Spain beset again by Jihadi terrorism
August 24, 2017 in Spain, TerrorismSpain suffered last Thursday 17 August the largest terrorist attack since 11-M, which left 192 dead and 2,057 injured. A double attack shook the cities of Barcelona and Cambrils (Tarragona).
The first attack took place at 16:50 on La Rambla, Barcelona’s most tourist and commercial street. A van hurled itself against the pedestrians and ran for 500 meters running over in a zigzag. The driver and author of the attack, Younes Abouyaaqoub, fled through La Boqueria market, whose multiple entrances and exits served him to sneak out and remain on the run until Monday, when he was discovered thanks to citizen collaboration in an area of vineyards in Subirats, where he was shot down by the police after pouncing on them with a false explosive vest.
The second attack occurred at one in the morning in the town of Cambrils, Tarragona. A car with five people escaped a police control, running over six civilians and wounding a policeman; the occupants then left the vehicle to continue their slaughter using knives, an axe and wearing fake explosive vests, but four of them were instantly shot down by the police, while the fifth ran part of the boardwalk stabbing several passers-by before being dejected.
The attacks have resulted in the death of 15 people and more than a hundred wounded. Among the dead are six Spanish citizens, three Italians, two Portuguese, one American, one Belgian, one Canadian and one Australian. Among the wounded are citizens of 34 nationalities from different parts of the globe. The events have been linked to an explosion that occurred in the early hours of Wednesday to Thursday in the town of Alcanar, Tarragona, in which a house was destroyed and later it was discovered that the cause was the accidental explosion of 120 gas bottles the terrorists were going to use as an explosive to attack the basilica of the Sagrada Familia in Barcelona.
The police investigation determined that the attacks were linked to each other and were planned by a terrorist cell composed of 12 people, which has been dismantled this week. Four terrorists are in detention, five died in Cambrils, the author of the Barcelona attack died in Subirats, and two bodies were found among the debris of the Alcanar house.
The Islamic State claimed responsibility for both attacks on the same day, and the investigation points to the imam of the Ripoll mosque, Abdelbaki Es Satty, who died in Alcanar, as the ideologue of the attacks and the culprit of radicalizing the other members of the cell, all young people between 17 and 34 years. Es Satty had already gone through prison for drug trafficking and had friends involved in the 11-M bombings in Madrid. The imam gathered the youths he considered most prone to radicalization outside the mosque, and shortly before the bombings disappeared altogether.
With the death of Younes Abouyaaqoub and the dismantling of the terrorist cell, the most urgent tasks of the anti-terrorist unit are put to an end, but the police keep the investigation open, as there are many questions surrounding the case. Among them, the reason why Abouyaaqoub went to the town of Subirats, where he was seen whistling near a house in which formerly lived a family of Moroccan origin; a trip to Paris carried out by four members of the cell five days before the attacks, or the reason why no one noticed that they were occupying the house of Alcanar, seized by a bank, and that served as the place to prepare the attacks.
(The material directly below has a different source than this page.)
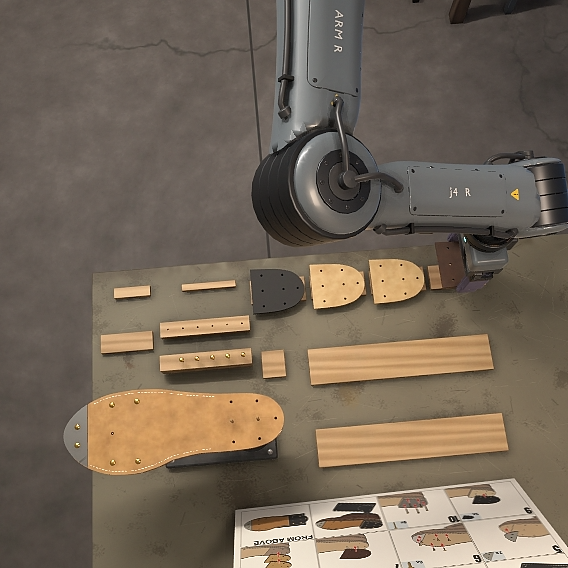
Condolences to the largest terrorist attack in Spain since 11-M came from all over the world, Donald Trump, Barack Obama, Theresa May, Angela Merkel, Enrique Peña Nieto, Emmanuel Macron, Pope Francis, Justin Trudeau, Vladimir Putin, the King of Morocco, Mohamed VI, and many others sent their condolences to the victims of the attacks, which follow the trail of other attacks in other European cities such as Berlin, London, Nice, Paris or Stockholm, and whose victims belong to nationalities from all over the world, which has made Barcelona the world capital against terrorism.